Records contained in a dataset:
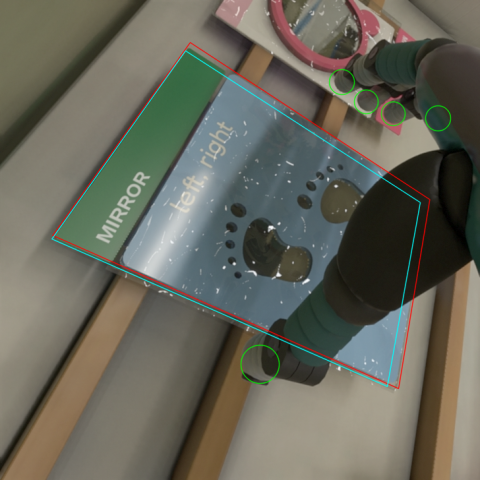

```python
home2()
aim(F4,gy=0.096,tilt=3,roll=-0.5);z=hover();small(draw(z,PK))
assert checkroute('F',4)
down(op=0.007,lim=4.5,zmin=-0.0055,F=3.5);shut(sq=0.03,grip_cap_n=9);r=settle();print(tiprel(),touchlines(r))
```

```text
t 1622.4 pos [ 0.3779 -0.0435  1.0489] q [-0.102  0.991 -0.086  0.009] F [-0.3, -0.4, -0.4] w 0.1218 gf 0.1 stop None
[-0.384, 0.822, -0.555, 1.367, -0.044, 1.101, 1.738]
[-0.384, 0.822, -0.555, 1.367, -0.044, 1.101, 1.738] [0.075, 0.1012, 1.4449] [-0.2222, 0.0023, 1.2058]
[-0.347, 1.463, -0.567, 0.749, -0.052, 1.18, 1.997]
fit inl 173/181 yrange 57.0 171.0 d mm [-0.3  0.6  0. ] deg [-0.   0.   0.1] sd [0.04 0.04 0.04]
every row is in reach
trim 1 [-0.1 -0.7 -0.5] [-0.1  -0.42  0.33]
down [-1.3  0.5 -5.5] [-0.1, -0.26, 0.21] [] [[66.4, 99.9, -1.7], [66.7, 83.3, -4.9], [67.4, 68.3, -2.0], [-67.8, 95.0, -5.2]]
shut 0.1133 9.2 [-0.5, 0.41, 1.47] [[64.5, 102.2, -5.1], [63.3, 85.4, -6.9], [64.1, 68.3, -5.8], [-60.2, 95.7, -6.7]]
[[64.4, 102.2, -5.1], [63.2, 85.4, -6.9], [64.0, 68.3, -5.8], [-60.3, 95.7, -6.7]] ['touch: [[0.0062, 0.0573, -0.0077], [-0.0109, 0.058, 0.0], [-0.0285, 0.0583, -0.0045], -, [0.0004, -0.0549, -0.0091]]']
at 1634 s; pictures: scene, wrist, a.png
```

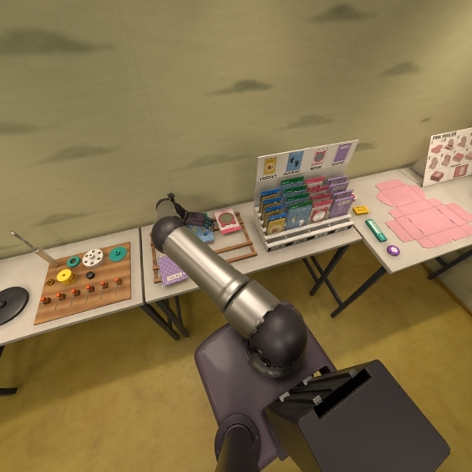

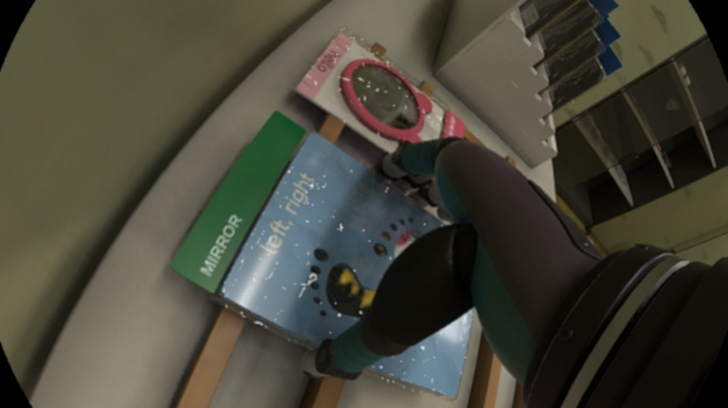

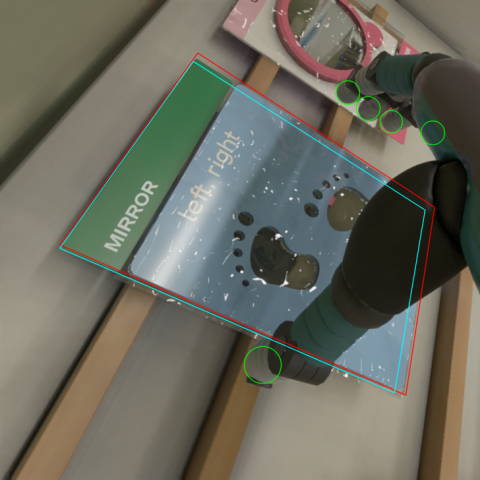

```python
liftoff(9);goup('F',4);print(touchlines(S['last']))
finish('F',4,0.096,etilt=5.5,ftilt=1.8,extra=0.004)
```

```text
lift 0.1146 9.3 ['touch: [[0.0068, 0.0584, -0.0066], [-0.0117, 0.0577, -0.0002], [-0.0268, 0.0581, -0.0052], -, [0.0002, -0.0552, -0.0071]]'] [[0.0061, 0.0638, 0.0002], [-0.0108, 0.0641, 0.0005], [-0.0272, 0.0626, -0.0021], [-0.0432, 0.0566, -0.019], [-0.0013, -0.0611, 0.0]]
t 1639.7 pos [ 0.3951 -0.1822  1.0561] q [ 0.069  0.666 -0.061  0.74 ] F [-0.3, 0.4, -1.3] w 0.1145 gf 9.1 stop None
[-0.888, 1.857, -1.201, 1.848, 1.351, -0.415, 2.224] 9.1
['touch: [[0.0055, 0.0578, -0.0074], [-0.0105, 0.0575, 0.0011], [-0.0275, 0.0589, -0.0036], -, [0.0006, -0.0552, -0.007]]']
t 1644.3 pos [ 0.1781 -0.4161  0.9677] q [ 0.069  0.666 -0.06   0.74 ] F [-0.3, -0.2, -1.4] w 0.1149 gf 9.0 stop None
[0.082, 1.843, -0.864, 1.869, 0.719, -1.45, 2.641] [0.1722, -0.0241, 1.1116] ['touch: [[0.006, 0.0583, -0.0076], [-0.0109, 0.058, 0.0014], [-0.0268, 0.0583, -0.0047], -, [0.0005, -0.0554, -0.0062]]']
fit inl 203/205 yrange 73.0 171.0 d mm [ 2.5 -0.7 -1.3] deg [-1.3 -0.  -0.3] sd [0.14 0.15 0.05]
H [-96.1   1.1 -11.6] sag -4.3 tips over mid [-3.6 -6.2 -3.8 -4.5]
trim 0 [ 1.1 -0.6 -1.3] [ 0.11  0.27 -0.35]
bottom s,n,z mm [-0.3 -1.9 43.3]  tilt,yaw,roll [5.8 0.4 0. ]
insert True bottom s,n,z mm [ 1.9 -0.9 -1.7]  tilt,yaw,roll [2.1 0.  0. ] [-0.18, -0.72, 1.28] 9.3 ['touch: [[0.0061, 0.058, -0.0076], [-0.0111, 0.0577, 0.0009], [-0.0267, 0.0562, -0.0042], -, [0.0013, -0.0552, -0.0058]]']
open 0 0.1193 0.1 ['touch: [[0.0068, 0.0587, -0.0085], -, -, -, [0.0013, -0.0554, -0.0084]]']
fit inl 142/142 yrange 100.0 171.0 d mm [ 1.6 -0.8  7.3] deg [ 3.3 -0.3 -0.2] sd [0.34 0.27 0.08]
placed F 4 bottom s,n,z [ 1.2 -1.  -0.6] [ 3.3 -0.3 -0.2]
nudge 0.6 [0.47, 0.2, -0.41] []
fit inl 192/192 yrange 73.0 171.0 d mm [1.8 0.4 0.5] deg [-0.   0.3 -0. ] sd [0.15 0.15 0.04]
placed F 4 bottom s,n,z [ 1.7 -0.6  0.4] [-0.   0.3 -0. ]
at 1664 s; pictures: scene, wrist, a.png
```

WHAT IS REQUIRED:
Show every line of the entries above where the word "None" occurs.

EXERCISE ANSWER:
t 1622.4 pos [ 0.3779 -0.0435  1.0489] q [-0.102  0.991 -0.086  0.009] F [-0.3, -0.4, -0.4] w 0.1218 gf 0.1 stop None
t 1639.7 pos [ 0.3951 -0.1822  1.0561] q [ 0.069  0.666 -0.061  0.74 ] F [-0.3, 0.4, -1.3] w 0.1145 gf 9.1 stop None
t 1644.3 pos [ 0.1781 -0.4161  0.9677] q [ 0.069  0.666 -0.06   0.74 ] F [-0.3, -0.2, -1.4] w 0.1149 gf 9.0 stop None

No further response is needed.